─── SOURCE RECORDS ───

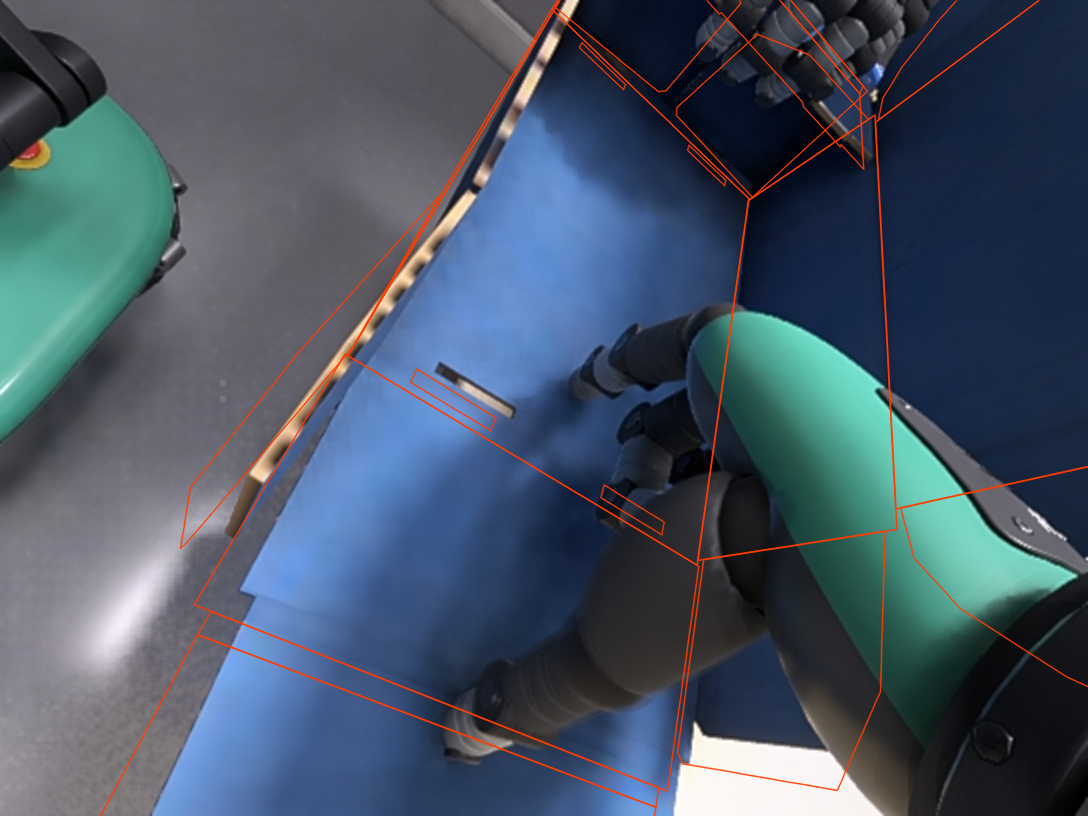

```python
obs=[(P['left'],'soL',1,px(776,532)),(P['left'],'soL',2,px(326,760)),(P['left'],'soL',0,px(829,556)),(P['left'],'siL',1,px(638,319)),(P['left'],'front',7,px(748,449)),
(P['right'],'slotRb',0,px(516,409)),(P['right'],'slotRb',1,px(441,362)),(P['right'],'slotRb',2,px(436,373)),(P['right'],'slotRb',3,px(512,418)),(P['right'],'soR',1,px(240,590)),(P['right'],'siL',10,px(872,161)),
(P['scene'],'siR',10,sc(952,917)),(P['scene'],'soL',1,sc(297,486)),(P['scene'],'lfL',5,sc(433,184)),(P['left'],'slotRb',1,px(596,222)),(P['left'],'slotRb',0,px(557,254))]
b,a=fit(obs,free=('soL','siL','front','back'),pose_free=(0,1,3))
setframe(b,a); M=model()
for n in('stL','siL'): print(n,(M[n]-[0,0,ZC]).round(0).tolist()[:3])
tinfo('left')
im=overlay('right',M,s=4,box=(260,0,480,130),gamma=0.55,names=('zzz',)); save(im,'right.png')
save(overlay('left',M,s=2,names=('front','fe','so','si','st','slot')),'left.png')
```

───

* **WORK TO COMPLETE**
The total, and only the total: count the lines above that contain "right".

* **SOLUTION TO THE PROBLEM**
2